M. Joël M. [Discipline des officiers publics ou ministériels - Interdiction temporaire d'exercer]
Conformité

Cour de cassation
chambre civile 1
Audience publique du mercredi 22 janvier 2014
N° de pourvoi : 13-40066
Arrêt n° 163
Non publié au bulletin Qpc seule - renvoi au cc

M. Charruault (président), président

REPUBLIQUE FRANCAISE
AU NOM DU PEUPLE Français

LA COUR DE CASSATION, PREMIÈRE CHAMBRE CIVILE, a rendu l'arrêt suivant :

Attendu que, par citation du 22 avril 2013 visant l'article 3 de l'ordonnance n° 45-1418 du 28 juin 1945 relative à la discipline des notaires et de certains officiers ministériels, le ministère public a exercé l'action disciplinaire prévue à l'article 10 de cette ordonnance à l'encontre de M. X…, notaire, lequel a soulevé une question prioritaire de constitutionnalité ;

Attendu que la question transmise par le tribunal de grande instance est ainsi rédigée :

L'article 3 de l'ordonnance n° 45-1418 du 28 juin 1945 porte-t-il atteinte aux droits de la défense, au droit à un procès équitable, au principe de légalité des peines et à l'article 8 de la Déclaration des droits de l'homme et du citoyen de 1789 en ce que la peine d'interdiction temporaire qu'il édicte ne prévoit pas une limitation de durée maximale ?

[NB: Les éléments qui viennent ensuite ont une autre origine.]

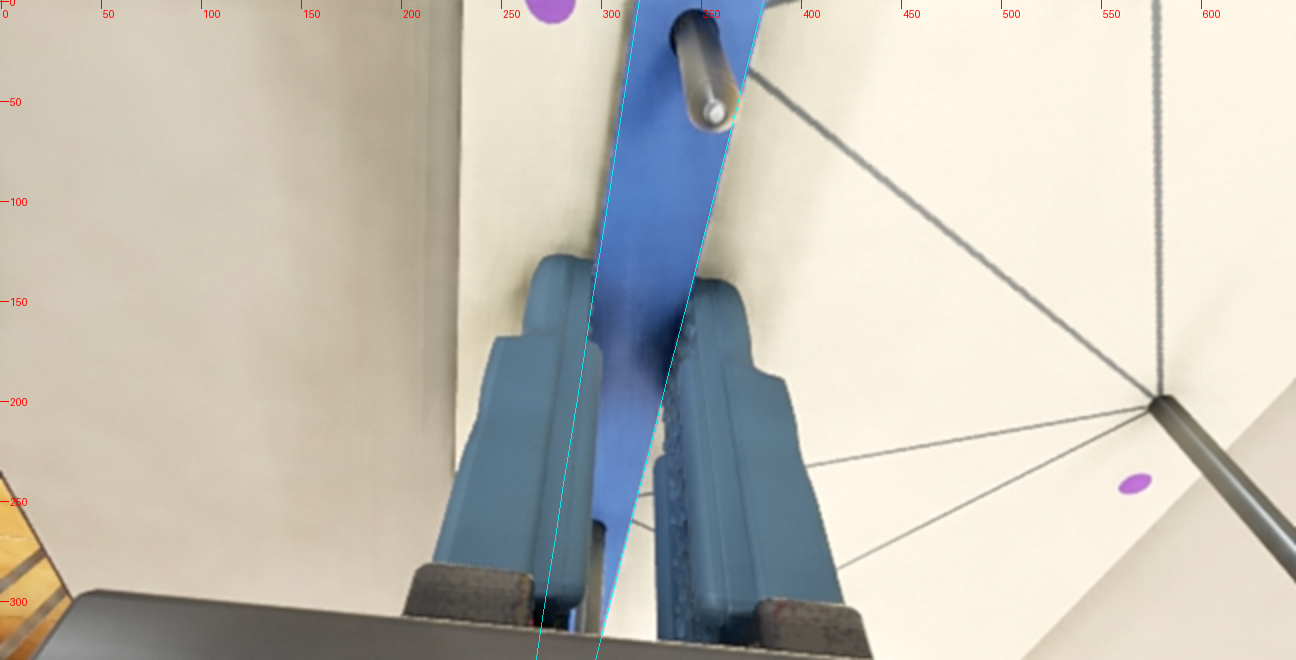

Attendu que cette disposition, modifiée par la loi n° 73-546 du 25 juin 1973, s'intègre à l'ordonnance précitée qui, prise par le Gouvernement provisoire de la République française, a valeur législative ; qu'elle entre donc dans le champ d'application de l'article 61-1 de la Constitution ;

Qu'applicable au litige en ce qu'elle détermine les sanctions disciplinaires encourues par M. X… en vertu des dispositions combinées des articles 10 et 15 de l'ordonnance, elle n'a pas été déclarée conforme à la Constitution dans les motifs et le dispositif d'une décision du Conseil constitutionnel ;

Et attendu que la disposition contestée qui, en son 5 °, édicte la peine disciplinaire d'interdiction temporaire sans en fixer la durée maximale, laquelle est remise à l'appréciation du juge qui la prononce sous réserve, en l'état du droit positif constant, d'en respecter le caractère effectivement temporaire, pourrait être regardée comme portant atteinte tant au principe constitutionnel de légalité des délits et des peines en ce qu'elle délègue à l'autorité juridictionnelle le soin de fixer le plafond d'une peine de nature temporaire dont la détermination ne revient qu'à la loi, qu'à ceux de nécessité et de proportionnalité des peines, dès lors que cette sanction disciplinaire emportant pour le notaire l'interdiction d'exercer sa profession et la privation de ses droits sur les produits de l'étude, pour ne lui conserver qu'un droit de présentation dont l'exercice ne serait admis, en pratique, qu'au terme de la peine, laquelle s'exécute sans sursis, pourrait revêtir pour l'interdit temporaire, au-delà d'un délai compatible avec un retour effectif à ses fonctions, un caractère définitif ; que la question posée revêt donc un caractère sérieux ;

D'où il suit qu'il y a lieu de la renvoyer au Conseil constitutionnel ;

PAR CES MOTIFS :

RENVOIE au Conseil constitutionnel la question prioritaire de constitutionnalité ;

Ainsi fait et jugé par la Cour de cassation, première chambre civile, et prononcé par le président en son audience publique du vingt-deux janvier deux mille quatorze.